La metáfora que acuñamos aquí, “morir de vida súbita”, encapsula la tragedia de esta existencia inauténtica. Es el momento en que la conciencia de la propia finitud irrumpe con una brutalidad similar a la de un infarto. De repente, la persona se ve cara a cara con el hecho ineludible de que el tiempo se agota y ve a la muerte, antes un concepto abstracto y lejano, materializada como una realidad inminente.

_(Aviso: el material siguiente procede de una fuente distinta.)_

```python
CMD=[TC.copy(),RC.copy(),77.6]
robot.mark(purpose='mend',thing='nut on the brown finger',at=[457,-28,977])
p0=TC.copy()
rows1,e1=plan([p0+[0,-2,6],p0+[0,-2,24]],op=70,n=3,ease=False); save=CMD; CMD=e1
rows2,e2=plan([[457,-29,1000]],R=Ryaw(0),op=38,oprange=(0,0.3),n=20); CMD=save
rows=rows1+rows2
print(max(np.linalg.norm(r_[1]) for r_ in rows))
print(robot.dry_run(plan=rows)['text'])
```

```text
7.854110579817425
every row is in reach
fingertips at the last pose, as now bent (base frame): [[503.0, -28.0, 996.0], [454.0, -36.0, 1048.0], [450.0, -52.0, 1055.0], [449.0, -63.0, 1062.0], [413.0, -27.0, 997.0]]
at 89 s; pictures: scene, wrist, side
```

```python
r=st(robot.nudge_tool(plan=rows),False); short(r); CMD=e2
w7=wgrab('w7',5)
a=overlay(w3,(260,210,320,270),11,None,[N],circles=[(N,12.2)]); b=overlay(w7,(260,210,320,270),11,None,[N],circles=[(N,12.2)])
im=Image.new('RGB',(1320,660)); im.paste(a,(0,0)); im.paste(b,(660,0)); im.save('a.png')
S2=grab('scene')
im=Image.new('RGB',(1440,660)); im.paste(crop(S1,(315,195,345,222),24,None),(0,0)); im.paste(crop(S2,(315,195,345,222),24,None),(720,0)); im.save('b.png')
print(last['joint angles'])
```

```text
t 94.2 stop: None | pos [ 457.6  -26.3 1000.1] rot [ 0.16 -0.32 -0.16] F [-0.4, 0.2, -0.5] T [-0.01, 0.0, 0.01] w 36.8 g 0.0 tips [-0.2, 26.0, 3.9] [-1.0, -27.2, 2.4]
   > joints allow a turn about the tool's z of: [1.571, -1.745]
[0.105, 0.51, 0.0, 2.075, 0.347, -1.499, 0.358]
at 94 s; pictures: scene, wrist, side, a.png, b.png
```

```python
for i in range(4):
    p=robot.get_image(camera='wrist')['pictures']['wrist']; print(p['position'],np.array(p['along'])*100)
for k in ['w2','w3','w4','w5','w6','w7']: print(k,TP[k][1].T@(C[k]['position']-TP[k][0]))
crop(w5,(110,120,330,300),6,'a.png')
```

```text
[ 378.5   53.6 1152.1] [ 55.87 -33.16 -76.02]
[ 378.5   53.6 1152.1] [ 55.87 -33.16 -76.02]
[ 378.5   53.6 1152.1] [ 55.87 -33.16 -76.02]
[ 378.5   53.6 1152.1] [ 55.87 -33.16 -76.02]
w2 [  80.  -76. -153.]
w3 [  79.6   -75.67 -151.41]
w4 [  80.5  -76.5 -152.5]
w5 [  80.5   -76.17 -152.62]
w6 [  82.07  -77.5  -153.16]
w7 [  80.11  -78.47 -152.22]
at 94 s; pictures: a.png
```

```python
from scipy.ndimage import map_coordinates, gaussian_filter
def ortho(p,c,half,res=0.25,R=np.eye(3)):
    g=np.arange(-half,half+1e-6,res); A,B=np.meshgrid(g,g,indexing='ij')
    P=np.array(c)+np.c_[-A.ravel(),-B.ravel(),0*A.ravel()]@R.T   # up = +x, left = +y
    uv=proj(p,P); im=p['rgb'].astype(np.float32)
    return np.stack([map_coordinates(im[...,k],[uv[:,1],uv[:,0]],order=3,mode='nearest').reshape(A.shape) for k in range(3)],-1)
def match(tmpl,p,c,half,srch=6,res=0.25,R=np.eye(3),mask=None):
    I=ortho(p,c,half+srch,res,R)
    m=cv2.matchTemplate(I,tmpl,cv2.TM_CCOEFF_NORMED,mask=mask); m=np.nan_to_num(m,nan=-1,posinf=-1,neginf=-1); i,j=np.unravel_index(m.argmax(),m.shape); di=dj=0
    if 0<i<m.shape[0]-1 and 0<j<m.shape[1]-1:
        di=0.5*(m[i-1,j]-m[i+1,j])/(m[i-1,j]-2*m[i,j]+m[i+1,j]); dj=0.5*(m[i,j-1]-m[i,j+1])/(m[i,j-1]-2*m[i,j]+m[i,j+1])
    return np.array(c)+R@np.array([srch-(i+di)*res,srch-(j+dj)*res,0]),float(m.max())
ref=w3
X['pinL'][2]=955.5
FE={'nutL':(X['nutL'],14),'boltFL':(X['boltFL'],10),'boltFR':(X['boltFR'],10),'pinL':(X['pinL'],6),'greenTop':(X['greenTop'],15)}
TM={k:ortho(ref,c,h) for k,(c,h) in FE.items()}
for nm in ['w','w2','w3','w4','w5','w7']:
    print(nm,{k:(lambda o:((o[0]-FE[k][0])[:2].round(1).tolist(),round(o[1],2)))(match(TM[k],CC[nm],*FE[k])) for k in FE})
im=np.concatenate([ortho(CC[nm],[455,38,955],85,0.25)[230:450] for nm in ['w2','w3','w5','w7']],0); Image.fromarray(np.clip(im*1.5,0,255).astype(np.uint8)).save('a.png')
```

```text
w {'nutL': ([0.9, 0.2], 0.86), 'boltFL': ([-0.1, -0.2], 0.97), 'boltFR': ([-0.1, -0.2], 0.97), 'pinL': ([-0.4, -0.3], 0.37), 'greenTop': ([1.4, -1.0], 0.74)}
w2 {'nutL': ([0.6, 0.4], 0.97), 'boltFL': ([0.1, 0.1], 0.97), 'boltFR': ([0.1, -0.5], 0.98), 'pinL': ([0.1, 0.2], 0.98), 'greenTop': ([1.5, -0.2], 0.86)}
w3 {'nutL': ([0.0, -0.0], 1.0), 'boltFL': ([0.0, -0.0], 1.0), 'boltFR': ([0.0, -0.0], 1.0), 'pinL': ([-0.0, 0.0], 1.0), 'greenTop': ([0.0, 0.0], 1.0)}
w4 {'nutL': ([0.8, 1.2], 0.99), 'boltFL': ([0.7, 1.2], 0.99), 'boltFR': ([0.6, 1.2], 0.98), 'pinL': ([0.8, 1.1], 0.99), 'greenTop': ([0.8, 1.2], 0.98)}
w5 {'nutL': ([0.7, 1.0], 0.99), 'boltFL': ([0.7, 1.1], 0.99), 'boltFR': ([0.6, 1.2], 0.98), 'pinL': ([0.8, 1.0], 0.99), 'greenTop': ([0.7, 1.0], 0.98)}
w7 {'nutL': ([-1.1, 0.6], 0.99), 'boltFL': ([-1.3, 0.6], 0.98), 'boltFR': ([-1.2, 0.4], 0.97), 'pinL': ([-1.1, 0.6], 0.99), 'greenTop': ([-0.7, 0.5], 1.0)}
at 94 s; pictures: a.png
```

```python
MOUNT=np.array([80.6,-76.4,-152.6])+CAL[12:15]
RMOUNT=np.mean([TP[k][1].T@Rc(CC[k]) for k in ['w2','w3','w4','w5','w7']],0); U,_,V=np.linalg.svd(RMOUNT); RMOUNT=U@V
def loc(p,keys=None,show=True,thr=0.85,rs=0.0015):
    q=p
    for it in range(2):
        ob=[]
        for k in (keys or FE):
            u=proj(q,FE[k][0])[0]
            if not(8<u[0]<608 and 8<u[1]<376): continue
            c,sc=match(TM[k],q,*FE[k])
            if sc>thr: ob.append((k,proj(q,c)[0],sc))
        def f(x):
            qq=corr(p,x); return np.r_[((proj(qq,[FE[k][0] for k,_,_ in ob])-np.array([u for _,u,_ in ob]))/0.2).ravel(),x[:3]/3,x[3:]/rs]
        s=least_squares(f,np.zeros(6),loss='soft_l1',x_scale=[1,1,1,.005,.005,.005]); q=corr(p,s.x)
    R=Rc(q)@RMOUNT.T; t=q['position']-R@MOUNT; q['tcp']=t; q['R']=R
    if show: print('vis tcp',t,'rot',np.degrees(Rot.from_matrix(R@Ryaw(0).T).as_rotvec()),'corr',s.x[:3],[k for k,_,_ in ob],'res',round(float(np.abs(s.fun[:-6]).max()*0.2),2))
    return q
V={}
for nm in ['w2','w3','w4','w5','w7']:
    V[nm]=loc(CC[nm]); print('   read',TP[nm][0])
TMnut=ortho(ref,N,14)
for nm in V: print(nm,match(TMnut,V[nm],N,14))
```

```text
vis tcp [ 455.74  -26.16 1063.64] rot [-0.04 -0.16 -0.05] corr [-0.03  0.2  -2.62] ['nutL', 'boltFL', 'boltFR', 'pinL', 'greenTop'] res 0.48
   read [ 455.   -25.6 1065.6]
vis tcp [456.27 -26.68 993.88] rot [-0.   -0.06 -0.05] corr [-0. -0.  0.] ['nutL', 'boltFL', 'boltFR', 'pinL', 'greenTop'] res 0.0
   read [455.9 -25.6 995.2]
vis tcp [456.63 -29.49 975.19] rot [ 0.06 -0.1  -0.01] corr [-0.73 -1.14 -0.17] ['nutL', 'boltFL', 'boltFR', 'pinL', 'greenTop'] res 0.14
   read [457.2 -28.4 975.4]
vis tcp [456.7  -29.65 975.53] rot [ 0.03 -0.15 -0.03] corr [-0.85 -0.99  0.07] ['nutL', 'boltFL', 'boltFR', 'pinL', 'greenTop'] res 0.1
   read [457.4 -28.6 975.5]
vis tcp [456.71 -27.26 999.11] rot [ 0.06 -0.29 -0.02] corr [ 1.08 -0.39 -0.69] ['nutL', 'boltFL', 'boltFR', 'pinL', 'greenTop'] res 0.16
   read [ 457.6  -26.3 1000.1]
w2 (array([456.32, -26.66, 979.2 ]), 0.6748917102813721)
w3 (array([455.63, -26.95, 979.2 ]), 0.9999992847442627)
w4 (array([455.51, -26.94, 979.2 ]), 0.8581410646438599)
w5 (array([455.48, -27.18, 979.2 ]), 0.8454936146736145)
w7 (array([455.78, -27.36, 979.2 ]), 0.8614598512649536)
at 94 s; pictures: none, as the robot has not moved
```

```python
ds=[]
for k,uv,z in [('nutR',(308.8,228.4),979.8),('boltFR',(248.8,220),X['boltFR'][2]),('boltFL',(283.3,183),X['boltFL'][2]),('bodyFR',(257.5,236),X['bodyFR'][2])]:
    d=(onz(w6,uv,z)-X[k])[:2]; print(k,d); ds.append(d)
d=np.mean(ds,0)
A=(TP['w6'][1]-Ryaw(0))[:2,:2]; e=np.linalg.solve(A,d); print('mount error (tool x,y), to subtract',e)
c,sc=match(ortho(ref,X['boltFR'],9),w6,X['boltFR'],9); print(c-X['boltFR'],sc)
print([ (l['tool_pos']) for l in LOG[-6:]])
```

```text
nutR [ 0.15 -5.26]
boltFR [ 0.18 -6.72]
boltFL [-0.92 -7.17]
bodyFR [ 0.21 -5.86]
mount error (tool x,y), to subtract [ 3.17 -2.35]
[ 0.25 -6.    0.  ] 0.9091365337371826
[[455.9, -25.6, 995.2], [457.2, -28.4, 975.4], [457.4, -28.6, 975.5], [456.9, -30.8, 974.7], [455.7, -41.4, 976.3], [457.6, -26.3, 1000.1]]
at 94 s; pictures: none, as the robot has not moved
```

En ese instante de lucidez, la persona comprende que ha vivido una vida de prórroga, que ha pospuesto la autenticidad, la pasión, la felicidad y la búsqueda de su verdadero ser. Las oportunidades de vivir plenamente se desvanecieron una tras otras, engullidas por la inercia, el miedo, la mediocridad o la distracción. Y lo más desgarrador de todo esto es la constatación de que ya es tarde: el tiempo para rectificar, para experimentar, para ser verdaderamente, se ha agotado y no vuelve más, nunca más. La vida ha pasado, y el arrepentimiento se vuelve una carga insoportable.

Esta experiencia del despertar tardío resuena con la angustia descrita por el gran Sócrates en su defensa ante el tribunal. Aunque no se refería directamente a la muerte súbita, su admonición sobre una vida no examinada subraya la tragedia de una existencia que ha ignorado la reflexión y el autoconocimiento. En la “Apología de Sócrates”, de Platón, Sócrates declara con contundencia que “una vida sin examen no es digna de ser vivida por un hombre”, indicando con ello que la falta de pensamiento, la ausencia de una vida reflexionada y consciente, nos lleva a la inautenticidad más patética: es como haber estado por aquí, en lugar de haber vivido propiamente. En este contexto, “morir de vida súbita” es, en esencia, el momento en que esta falta de examen se revela con su crudeza más dolorosa: la vida ya no tiene remedio, porque nunca fue verdaderamente cuestionada ni vivida a conciencia.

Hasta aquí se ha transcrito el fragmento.